UK: MOTOR MOUTH - Beaming into suburbia.

UK: MOTOR MOUTH - Beaming into suburbia. - MOTOR MOUTH - Beaming into suburbia - Once the confident outsider, BMW man is now top dead centre of the mainstream.

by STEPHEN BAYLEY.
Last Updated: 31 Aug 2010

MOTOR MOUTH - Beaming into suburbia - Once the confident outsider, BMW man is now top dead centre of the mainstream.

Although I once owned a lot of striped shirts, Turk's head cuff links and blue suits, I have never actually owned a BMW. One reason for this was the style of the salesmen: BMW's brilliantly crisp and professional showrooms (consistent investment in which did so much to enhance its corporate identity) tended to cultivate a supercilious style of what we now dumb-up to 'sales executive'.

So one happy day in 1985 when I walked acquisitively into BMW Park Lane with a blank cheque and was given in return a bit of lip, I bought an Audi instead.

In those days, central London Audis came from a garage in bohemian Chelsea's Sloane Square rather than a swanky Mayfair showroom.

Looking back, I realise I had made a life-stage decision.

By the mid-eighties BMW Man was already in danger of being stereotyped.

In the trinity of the German motor industry, Mercedes Benz had a plutocratic, if not positively elderly, ownership profile while Audis were stigmatised as Volkswagens in drag, favoured by Belgian commercial travellers, not yet noticed by style conscious technophiles. BMW, on the other hand, had clearly identified itself as the choice of the cuff-thrusting professional, the prosperous outsider who appreciated technology and knew how to exploit it and, hence, tended to drive like a prat, something both reflected and directed by WCRS's cool but cocky advertising. Fifteen years on, BMW is being squeezed by a rejuvenated Mercedes and an Audi range dense with both discreet style and technical innovations.

The squeeze has made BMW more bland, more cautious.

It is a truism of marketing that, like the ophthalmological phenomenon known as 'the persistence of vision', image remains long after the event that defined it has ceased to be current. In terms of iconography, a BMW is professional aspirations articulate. But the one certain thing about taste is that it changes. While once mere knowledge of the existence of BMW was enough to categorise you as a social mountaineer, now you find BMWs parked in some very unlikely postcodes by people who drive wearing Macs with the buttons done up. In winning the middle-class sales battle.

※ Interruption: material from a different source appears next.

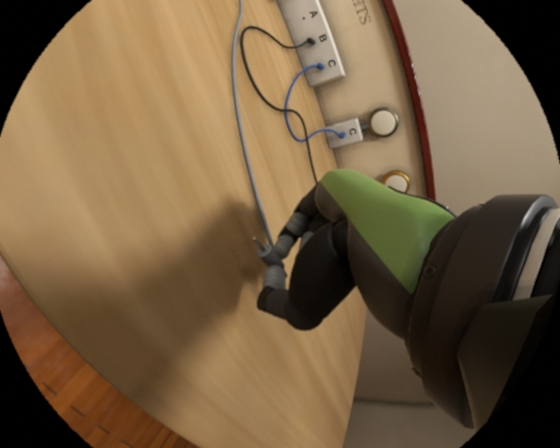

BMW may be in danger of losing the image war.

I think there have always been some weak points in the BMW substance.

I had my second worst highway experience ever in a first generation BMW M5. Tackling the Elephant and Castle at a speed which would have allowed a very safe margin in my Audi, the 'sporty' M5 flicked murderously and had us going backwards toward the Borough. But it did have a superb engine.

The current advertising for the brand new BMW 3-series emphasises the idea of biological evolution, a cautious millennial theme that's popping up all over the place. The 3-series is the essence of the BMW phenomenon, what in more innocent carburettor-fed days used to be called a 'sports saloon'. Indeed, the evolution is clear. In 1966 BMW created the 1600-02 which evolved into the ineffable 3-series in generations born in 1975, 1982, 1990 and 1998.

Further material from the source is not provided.